Swedish chemist (1962)

Sara Snogerup Linse (born 30 April 1962) is a Swedish Professor of Biochemistry at Lund University. Her research considers the molecular mechanisms of protein self-assembly in Alzheimer's disease. She serves as Chair of the Committee for the Nobel Prize in Chemistry. She was awarded the 2019 European Molecular Biology Organization Women in Science Award.

== Early life and education ==
Linse grew up in the Oskarshamn Municipality. Her parents are both botanists. She was thirteen years old when she first learned about proteins, and her high school teachers told her that there were still mysteries in establishing their structure – function properties. She studied chemical engineering at Lund University and Stanford University. She graduated in 1985 and started a doctorate at Lund University in physical chemistry. She then came across another challenge in biochemistry: the interaction of proteins with nanoparticles.

== Research and career ==
Linse was appointed to the faculty at Lund University in 1993, where she was promoted to Professor in 2004. Her research considers the molecular basis of neurological and metabolic diseases.

When proteins spontaneously aggregate they can form fibrous clumps known as amyloids.
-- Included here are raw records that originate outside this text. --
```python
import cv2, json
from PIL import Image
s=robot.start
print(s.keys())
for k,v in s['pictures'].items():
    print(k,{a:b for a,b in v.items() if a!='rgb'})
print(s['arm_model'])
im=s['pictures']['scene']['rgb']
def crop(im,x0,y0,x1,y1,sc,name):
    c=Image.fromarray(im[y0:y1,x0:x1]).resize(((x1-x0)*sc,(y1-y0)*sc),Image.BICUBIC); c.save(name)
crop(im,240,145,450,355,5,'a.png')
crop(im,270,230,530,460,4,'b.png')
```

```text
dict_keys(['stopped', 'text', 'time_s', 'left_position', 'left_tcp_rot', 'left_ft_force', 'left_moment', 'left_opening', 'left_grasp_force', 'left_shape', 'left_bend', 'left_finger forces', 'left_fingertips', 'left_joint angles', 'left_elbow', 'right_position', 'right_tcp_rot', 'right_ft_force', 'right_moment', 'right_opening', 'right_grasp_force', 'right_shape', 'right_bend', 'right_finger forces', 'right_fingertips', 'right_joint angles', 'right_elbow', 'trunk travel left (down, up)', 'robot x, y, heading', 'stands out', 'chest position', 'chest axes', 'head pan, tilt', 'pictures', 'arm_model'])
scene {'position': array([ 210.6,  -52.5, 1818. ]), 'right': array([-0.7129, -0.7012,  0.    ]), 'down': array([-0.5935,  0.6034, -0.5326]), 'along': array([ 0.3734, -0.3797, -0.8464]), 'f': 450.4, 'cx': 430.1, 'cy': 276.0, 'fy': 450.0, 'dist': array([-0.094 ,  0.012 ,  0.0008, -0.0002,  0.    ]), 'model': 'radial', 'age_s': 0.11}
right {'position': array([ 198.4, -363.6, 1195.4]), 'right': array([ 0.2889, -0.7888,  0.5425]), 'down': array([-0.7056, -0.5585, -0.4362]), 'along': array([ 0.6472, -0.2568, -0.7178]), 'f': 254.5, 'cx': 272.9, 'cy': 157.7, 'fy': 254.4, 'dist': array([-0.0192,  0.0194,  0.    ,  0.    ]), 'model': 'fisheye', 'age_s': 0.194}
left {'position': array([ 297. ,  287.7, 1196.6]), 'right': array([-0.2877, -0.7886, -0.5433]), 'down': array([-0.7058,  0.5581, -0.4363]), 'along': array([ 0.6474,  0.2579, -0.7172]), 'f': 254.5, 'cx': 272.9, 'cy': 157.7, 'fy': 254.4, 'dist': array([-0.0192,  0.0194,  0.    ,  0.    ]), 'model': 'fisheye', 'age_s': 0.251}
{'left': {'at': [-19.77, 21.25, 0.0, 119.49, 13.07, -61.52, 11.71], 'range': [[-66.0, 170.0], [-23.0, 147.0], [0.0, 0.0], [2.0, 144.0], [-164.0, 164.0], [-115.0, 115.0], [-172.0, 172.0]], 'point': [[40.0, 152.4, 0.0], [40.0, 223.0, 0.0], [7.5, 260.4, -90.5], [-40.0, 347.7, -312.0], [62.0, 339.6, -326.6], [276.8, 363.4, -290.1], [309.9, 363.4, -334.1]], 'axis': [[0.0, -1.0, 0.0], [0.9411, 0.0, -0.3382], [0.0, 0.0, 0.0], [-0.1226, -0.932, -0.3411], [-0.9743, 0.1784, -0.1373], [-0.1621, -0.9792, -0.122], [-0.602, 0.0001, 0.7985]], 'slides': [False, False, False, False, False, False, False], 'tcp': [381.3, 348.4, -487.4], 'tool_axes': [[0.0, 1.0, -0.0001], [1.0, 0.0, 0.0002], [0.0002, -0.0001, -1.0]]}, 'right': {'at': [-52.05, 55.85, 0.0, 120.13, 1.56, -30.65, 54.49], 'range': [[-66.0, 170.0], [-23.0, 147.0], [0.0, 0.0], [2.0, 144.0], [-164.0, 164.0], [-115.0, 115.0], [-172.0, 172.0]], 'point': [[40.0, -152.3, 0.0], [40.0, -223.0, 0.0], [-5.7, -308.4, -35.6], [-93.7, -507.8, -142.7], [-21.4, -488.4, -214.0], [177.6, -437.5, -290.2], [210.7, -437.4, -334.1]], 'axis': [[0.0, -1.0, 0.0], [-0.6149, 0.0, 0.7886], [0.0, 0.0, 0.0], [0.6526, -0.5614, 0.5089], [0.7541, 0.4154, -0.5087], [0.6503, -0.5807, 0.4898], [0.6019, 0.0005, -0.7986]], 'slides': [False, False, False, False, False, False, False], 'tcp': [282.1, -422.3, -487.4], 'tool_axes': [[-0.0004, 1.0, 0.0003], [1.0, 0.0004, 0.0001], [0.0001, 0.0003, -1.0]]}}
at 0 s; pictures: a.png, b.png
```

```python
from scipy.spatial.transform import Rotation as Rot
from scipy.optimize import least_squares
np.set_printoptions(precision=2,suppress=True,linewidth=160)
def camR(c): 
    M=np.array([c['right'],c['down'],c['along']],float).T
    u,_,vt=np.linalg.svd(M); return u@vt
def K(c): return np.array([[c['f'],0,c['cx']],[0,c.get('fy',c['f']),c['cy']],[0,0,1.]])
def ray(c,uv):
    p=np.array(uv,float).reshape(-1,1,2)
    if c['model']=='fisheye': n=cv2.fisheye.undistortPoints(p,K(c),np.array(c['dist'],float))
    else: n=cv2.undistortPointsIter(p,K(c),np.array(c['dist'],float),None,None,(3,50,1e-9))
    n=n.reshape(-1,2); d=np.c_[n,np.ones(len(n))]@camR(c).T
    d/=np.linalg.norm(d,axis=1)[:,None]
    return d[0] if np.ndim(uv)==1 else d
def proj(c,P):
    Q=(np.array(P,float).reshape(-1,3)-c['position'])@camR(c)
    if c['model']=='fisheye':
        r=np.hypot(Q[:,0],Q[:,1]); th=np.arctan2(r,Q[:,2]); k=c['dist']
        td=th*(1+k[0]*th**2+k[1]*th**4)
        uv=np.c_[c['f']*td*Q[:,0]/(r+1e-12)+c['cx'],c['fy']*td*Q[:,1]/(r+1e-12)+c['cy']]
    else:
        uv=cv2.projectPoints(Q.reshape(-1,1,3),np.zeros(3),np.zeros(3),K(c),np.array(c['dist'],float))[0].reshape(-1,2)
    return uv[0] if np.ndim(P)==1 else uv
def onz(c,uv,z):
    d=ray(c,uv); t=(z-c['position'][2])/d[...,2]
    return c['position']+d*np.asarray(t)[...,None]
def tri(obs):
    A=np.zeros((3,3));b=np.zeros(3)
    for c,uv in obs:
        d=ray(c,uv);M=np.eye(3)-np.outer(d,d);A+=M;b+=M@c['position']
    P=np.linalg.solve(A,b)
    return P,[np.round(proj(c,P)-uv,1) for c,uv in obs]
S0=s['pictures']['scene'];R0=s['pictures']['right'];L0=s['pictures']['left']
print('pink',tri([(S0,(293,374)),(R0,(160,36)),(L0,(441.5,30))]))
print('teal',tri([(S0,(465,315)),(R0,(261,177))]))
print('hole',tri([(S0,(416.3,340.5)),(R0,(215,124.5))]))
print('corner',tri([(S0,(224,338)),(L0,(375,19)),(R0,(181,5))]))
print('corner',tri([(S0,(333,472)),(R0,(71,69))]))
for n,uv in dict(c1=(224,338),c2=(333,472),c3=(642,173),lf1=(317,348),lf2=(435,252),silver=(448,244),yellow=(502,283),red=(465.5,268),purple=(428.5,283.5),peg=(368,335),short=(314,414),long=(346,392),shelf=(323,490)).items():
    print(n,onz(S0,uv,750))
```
Amyloid-beta peptides are associated with several neurological diseases, including Alzheimer's and Parkinson's disease. Linse has demonstrated that the process of nucleation and growth of amyloid-beta peptide occurs in two phases; first the amyloid fibrils form and then monomers nucleate on the surface. This second nucleation event gives rise to most of the neuronal toxicity. Linse was supported by the Knut and Alice Wallenberg Foundation to investigate the role of fat in protein self-assembly. Fat molecules (lipids) are often present when aggregations are formed, but the majority of research considers how proteins attach to the cell membrane.

Her research makes use of a variety of analytical tools to study protein amyloid formation. In 2020 Linse and co-workers announced a mathematical model that could be used to describe the chemical reactions that are responsible for the fibroid aggregation associated with Alzheimer's disease.

=== Awards and honours ===
Her awards and honours include:

- 2004 Elected to the Royal Swedish Academy of Sciences
- 2007 National Academy of Sciences Cozzarelli Prize
- 2011 International Union of Pure and Applied Chemistry Distinguished Woman in Chemistry prize
- 2012 Joined the Nobel Prize in Chemistry Committee
- 2014 KTH Royal Institute of Technology Great Prize
- 2019 European Molecular Biology Organization Women in Science Award

=== Selected publications ===
Her publications include:

- Linse, Sara (2007). "Understanding the nanoparticle–protein corona using methods to quantify exchange rates and affinities of proteins for nanoparticles"
- Linse, Sara (2007). "Nucleation of protein fibrillation by nanoparticles"
- Linse, Sara (2007). "The nanoparticle–protein complex as a biological entity; a complex fluids and surface science challenge for the 21st century"

Linse publishes children's books with her partner Kyrre Thalberg. These have included Draksommar, Kjetil och Jostein, Höst i Drakbergen, Prins Pralin åker buss, and Karnevalen i Brind. She is also 2018 World Masters Orienteering Champion.